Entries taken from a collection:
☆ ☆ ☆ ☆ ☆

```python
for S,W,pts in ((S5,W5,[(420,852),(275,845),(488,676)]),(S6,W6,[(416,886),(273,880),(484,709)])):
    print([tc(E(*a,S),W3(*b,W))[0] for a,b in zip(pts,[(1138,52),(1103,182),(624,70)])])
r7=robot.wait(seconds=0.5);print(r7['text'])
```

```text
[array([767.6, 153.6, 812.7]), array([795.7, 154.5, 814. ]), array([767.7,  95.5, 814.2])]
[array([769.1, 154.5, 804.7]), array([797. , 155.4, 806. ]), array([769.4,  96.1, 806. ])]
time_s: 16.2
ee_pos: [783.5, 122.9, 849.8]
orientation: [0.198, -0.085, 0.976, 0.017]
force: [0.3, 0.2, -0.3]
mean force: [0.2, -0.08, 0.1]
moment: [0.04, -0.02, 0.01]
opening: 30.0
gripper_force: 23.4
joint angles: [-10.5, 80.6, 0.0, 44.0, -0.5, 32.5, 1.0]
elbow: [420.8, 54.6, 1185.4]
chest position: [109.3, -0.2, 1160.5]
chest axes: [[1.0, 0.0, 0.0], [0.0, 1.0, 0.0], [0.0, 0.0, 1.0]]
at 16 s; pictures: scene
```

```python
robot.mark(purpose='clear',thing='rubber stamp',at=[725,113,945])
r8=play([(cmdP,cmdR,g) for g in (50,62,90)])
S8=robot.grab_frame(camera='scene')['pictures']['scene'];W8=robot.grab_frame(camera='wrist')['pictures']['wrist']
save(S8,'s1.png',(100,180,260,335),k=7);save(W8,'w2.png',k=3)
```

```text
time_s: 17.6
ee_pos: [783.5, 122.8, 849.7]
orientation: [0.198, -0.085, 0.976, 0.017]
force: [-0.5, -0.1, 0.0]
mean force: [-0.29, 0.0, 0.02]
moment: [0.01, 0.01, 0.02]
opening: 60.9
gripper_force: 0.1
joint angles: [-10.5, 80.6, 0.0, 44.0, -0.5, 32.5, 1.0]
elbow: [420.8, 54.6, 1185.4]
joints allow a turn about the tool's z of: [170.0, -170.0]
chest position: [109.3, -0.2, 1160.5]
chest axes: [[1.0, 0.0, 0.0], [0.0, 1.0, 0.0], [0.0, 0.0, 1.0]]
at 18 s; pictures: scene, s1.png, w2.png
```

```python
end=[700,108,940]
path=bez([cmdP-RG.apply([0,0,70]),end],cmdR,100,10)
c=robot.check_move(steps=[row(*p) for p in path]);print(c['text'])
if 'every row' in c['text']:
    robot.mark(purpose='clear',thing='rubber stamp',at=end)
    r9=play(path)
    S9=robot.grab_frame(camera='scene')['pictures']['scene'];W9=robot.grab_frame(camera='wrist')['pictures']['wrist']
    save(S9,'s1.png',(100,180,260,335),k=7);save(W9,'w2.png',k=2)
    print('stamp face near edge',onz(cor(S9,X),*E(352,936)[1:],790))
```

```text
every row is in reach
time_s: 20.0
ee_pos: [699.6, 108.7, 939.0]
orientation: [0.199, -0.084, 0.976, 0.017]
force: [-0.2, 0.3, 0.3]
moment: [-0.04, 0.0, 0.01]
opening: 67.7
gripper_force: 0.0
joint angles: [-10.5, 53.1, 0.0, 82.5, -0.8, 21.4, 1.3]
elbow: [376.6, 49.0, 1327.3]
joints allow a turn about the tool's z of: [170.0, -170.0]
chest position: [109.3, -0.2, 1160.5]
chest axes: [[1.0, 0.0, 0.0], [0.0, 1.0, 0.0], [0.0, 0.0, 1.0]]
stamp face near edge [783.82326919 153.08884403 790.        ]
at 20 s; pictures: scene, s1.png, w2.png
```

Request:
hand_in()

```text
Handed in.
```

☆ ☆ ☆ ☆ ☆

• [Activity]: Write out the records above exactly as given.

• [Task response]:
```python
for S,W,pts in ((S5,W5,[(420,852),(275,845),(488,676)]),(S6,W6,[(416,886),(273,880),(484,709)])):
    print([tc(E(*a,S),W3(*b,W))[0] for a,b in zip(pts,[(1138,52),(1103,182),(624,70)])])
r7=robot.wait(seconds=0.5);print(r7['text'])
```

```text
[array([767.6, 153.6, 812.7]), array([795.7, 154.5, 814. ]), array([767.7,  95.5, 814.2])]
[array([769.1, 154.5, 804.7]), array([797. , 155.4, 806. ]), array([769.4,  96.1, 806. ])]
time_s: 16.2
ee_pos: [783.5, 122.9, 849.8]
orientation: [0.198, -0.085, 0.976, 0.017]
force: [0.3, 0.2, -0.3]
mean force: [0.2, -0.08, 0.1]
moment: [0.04, -0.02, 0.01]
opening: 30.0
gripper_force: 23.4
joint angles: [-10.5, 80.6, 0.0, 44.0, -0.5, 32.5, 1.0]
elbow: [420.8, 54.6, 1185.4]
chest position: [109.3, -0.2, 1160.5]
chest axes: [[1.0, 0.0, 0.0], [0.0, 1.0, 0.0], [0.0, 0.0, 1.0]]
at 16 s; pictures: scene
```

```python
robot.mark(purpose='clear',thing='rubber stamp',at=[725,113,945])
r8=play([(cmdP,cmdR,g) for g in (50,62,90)])
S8=robot.grab_frame(camera='scene')['pictures']['scene'];W8=robot.grab_frame(camera='wrist')['pictures']['wrist']
save(S8,'s1.png',(100,180,260,335),k=7);save(W8,'w2.png',k=3)
```

```text
time_s: 17.6
ee_pos: [783.5, 122.8, 849.7]
orientation: [0.198, -0.085, 0.976, 0.017]
force: [-0.5, -0.1, 0.0]
mean force: [-0.29, 0.0, 0.02]
moment: [0.01, 0.01, 0.02]
opening: 60.9
gripper_force: 0.1
joint angles: [-10.5, 80.6, 0.0, 44.0, -0.5, 32.5, 1.0]
elbow: [420.8, 54.6, 1185.4]
joints allow a turn about the tool's z of: [170.0, -170.0]
chest position: [109.3, -0.2, 1160.5]
chest axes: [[1.0, 0.0, 0.0], [0.0, 1.0, 0.0], [0.0, 0.0, 1.0]]
at 18 s; pictures: scene, s1.png, w2.png
```

```python
end=[700,108,940]
path=bez([cmdP-RG.apply([0,0,70]),end],cmdR,100,10)
c=robot.check_move(steps=[row(*p) for p in path]);print(c['text'])
if 'every row' in c['text']:
    robot.mark(purpose='clear',thing='rubber stamp',at=end)
    r9=play(path)
    S9=robot.grab_frame(camera='scene')['pictures']['scene'];W9=robot.grab_frame(camera='wrist')['pictures']['wrist']
    save(S9,'s1.png',(100,180,260,335),k=7);save(W9,'w2.png',k=2)
    print('stamp face near edge',onz(cor(S9,X),*E(352,936)[1:],790))
```

```text
every row is in reach
time_s: 20.0
ee_pos: [699.6, 108.7, 939.0]
orientation: [0.199, -0.084, 0.976, 0.017]
force: [-0.2, 0.3, 0.3]
moment: [-0.04, 0.0, 0.01]
opening: 67.7
gripper_force: 0.0
joint angles: [-10.5, 53.1, 0.0, 82.5, -0.8, 21.4, 1.3]
elbow: [376.6, 49.0, 1327.3]
joints allow a turn about the tool's z of: [170.0, -170.0]
chest position: [109.3, -0.2, 1160.5]
chest axes: [[1.0, 0.0, 0.0], [0.0, 1.0, 0.0], [0.0, 0.0, 1.0]]
stamp face near edge [783.82326919 153.08884403 790.        ]
at 20 s; pictures: scene, s1.png, w2.png
```

Request:
hand_in()

```text
Handed in.
```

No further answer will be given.